Le regalé uno de los rosarios fosforescentes que traje de mi reciente peregrinación a Roma. Le expliqué su origen, se lo bendije, y se puso a llorar como un niño.
- ¡Padre! ¡Qué sorpresa! ¿Cuánto le debo?
- El mejor pago que puedes hacerme es una buena Confesión; con un servidor, o con otro sacerdote. Pero no lo demores. ¡Hoy es el día de la Salvación!
Me abrazó, mojó el hombro derecho de mi sotana con sus lágrimas, y nos despedimos. ¡Bendita sotana, que nos distingue, nos muestra como lo que somos, y nos protege! ¡Nunca será mucho lo que te agradezcamos, Señor, por ella!
Enrique, un simpático diariero, italiano, que presenció la escena, a los pocos pasos, me disparó:
- ¡Padre! ¡Comenzó, con todo, la mañanita!
- ¡Gloria a Dios! ¡El Señor siempre nos sorprende! Debemos dejarlo a Él ser Dios.
- ¡Qué sociedad perversa, padre!
- A esto hemos llegado tras décadas de falta de fe; y la consecuente destrucción de la familia, y el orden natural. ¿Se podía esperar, acaso, algo distinto, con el divorcio, las perversiones, la anticoncepción, la promiscuidad, el aborto y todos los demás pecados que claman al Cielo? Cuando el hombre le declara la guerra a Dios, termina destruyéndose a sí mismo.
- ¿Y cuál es la solución, padre?
- Como dice Leopoldo Marechal, “del laberinto solo se sale por lo Alto”. Hay que volver a Dios, a sus exigencias; y redescubrirnos, desde Él, como sus hijos. Y, por consiguiente, como hermanos, entre nosotros. El Señor nos ama por nosotros mismos; mucho más que a los perros, los gatos y las plantas. Ellos son criaturas; nosotros, hijos, en el Hijo.

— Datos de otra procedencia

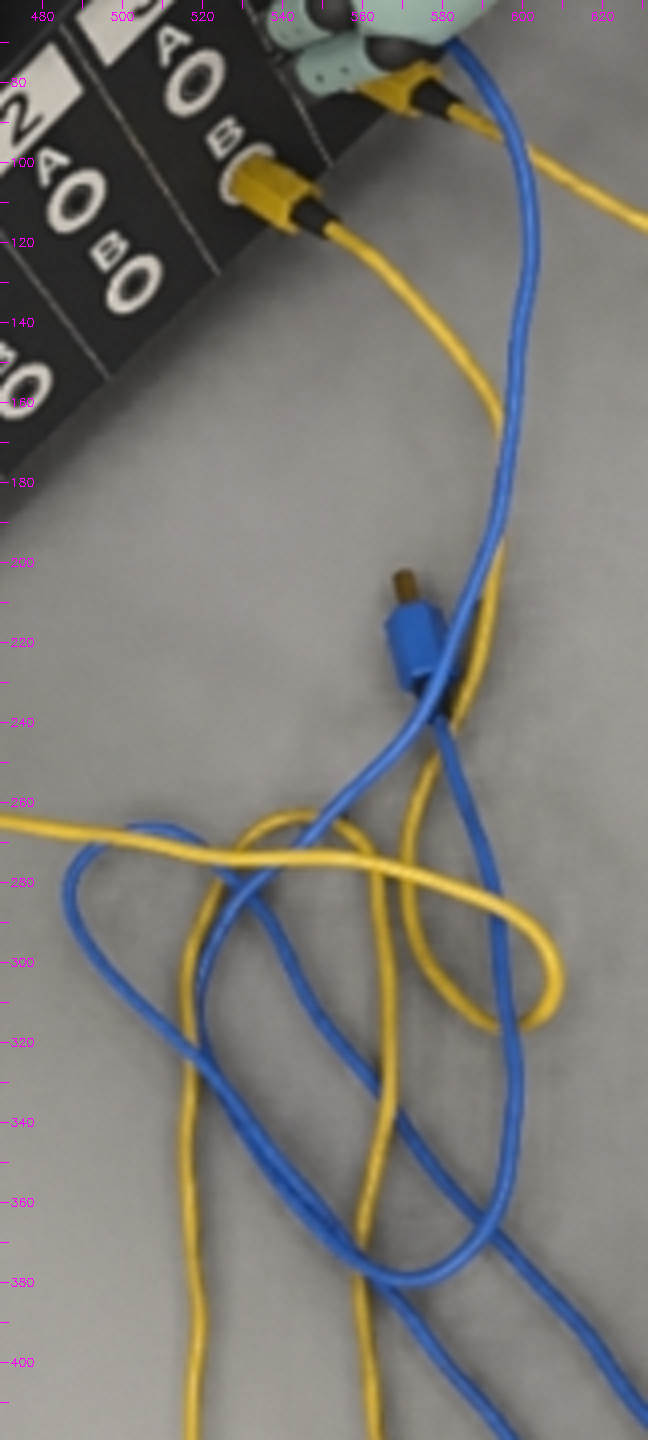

Bendición de despedida, obsequio de otro Rosario romano, y a seguir el rumbo. Había caminado un par de cuadras cuando vino a mi encuentro Natalia; una joven venezolana. Llegó a nuestro país por la feroz persecución comunista en el suyo; pero tampoco aquí encontró la verdadera libertad. Pecados propios y ajenos la arrastraron a una serie de enfermedades. De las que, de a poco, va saliendo con la gracia de Dios. “Después de años –me reveló-, volví a la Iglesia. De a poco, voy encontrando la paz. Aquí estoy: bebiendo de la fuente de agua viva (cf. Jn 4, 14), después de mucho tiempo de tomar aguas podridas”. Tercer rosario itálico en sus manos, bendición, y hasta cualquier momento.

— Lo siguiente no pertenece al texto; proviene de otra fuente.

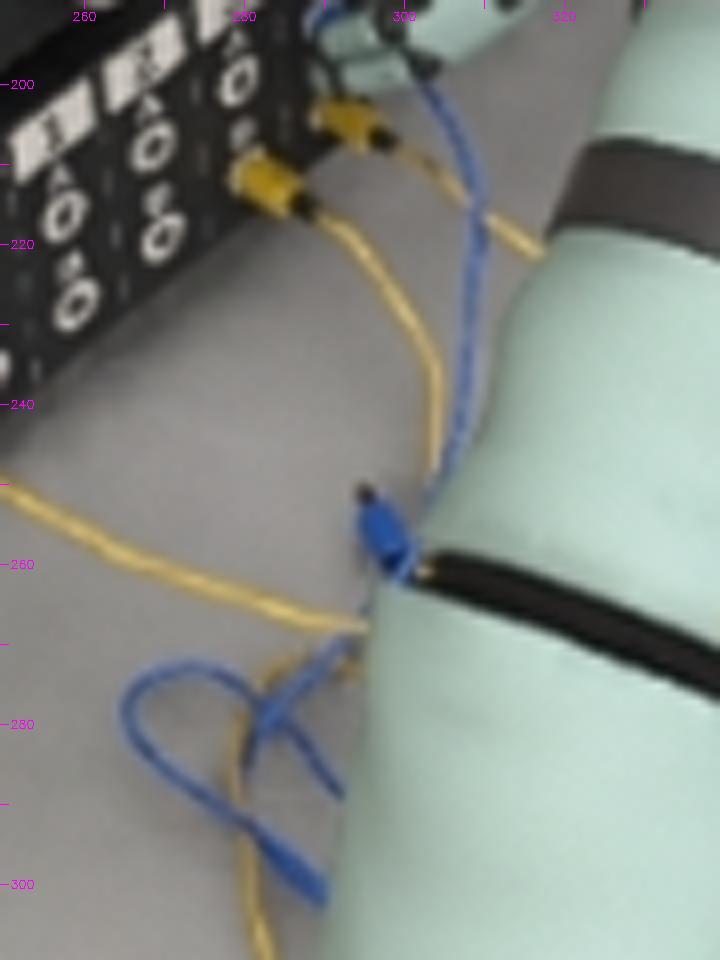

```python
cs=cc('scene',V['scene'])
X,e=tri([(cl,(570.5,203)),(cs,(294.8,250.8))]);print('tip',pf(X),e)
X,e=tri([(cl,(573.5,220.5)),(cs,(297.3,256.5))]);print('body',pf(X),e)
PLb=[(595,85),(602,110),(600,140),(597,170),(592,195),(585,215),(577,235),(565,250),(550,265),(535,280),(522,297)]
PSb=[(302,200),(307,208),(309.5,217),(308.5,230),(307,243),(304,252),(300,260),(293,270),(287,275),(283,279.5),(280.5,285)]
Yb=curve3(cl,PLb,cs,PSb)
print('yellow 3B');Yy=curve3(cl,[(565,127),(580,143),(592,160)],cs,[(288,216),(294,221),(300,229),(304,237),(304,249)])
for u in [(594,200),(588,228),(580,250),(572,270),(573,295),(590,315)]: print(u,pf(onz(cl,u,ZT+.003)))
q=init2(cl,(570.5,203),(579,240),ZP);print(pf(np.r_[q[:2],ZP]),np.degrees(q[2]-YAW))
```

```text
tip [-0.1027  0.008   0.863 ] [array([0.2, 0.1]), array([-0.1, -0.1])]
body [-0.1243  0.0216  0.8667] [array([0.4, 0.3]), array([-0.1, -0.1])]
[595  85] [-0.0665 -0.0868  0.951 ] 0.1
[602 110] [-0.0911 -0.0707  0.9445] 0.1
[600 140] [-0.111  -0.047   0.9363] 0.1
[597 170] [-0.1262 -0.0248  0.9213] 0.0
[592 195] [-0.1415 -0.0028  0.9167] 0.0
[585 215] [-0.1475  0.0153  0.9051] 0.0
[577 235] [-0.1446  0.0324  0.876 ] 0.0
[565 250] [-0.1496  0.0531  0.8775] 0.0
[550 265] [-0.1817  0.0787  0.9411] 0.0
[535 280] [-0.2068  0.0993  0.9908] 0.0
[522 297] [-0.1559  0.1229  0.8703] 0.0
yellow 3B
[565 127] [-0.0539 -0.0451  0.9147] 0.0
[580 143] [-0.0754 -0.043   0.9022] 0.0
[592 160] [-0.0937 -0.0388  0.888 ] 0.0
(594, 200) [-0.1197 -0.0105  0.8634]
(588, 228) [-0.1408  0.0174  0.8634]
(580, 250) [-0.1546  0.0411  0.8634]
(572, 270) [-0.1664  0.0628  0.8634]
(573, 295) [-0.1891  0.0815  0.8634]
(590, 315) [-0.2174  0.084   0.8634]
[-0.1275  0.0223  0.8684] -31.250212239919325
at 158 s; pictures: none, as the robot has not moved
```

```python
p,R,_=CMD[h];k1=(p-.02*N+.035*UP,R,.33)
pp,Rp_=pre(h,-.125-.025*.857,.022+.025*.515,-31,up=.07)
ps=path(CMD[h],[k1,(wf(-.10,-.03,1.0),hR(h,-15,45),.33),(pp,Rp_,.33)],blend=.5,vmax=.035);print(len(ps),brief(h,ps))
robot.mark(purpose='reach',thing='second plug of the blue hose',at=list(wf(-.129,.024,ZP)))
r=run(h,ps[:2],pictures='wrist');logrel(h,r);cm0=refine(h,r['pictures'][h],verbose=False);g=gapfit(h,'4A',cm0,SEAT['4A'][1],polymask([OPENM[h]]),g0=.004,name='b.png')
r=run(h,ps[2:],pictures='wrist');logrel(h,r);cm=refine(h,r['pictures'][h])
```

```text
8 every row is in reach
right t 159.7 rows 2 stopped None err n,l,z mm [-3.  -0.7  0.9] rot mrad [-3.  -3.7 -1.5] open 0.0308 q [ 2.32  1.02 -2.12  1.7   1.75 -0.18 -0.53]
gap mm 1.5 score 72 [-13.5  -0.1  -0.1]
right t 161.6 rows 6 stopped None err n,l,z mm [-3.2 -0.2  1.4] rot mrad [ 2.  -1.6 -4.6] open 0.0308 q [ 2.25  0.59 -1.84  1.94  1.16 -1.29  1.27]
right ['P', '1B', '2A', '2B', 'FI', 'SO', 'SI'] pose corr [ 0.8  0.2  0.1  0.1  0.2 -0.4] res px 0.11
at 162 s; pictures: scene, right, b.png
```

Dos adultos mayores, junto a una casi centenaria abuela, me aguardaban para una “escala técnica”, antes de la Misa. Rápido café con leche –para tener el suficiente ayuno eucarístico-, y continuación de la marcha. Al llegar al hogar, uno de los ancianos, con complicaciones neurológicas, me preguntó: “¿Ya está por llegar el padre para la Misa? Su consulta se repite cada Domingo. E, invariablemente, le contesto: “¡Sí, está llegando! Empieza la Misa en quince minutos”.
¡Gracias, Señor, porque siempre estás viniendo! ¡No dejes de mandarnos hijos, a tus Sacerdotes, para que abramos tu camino!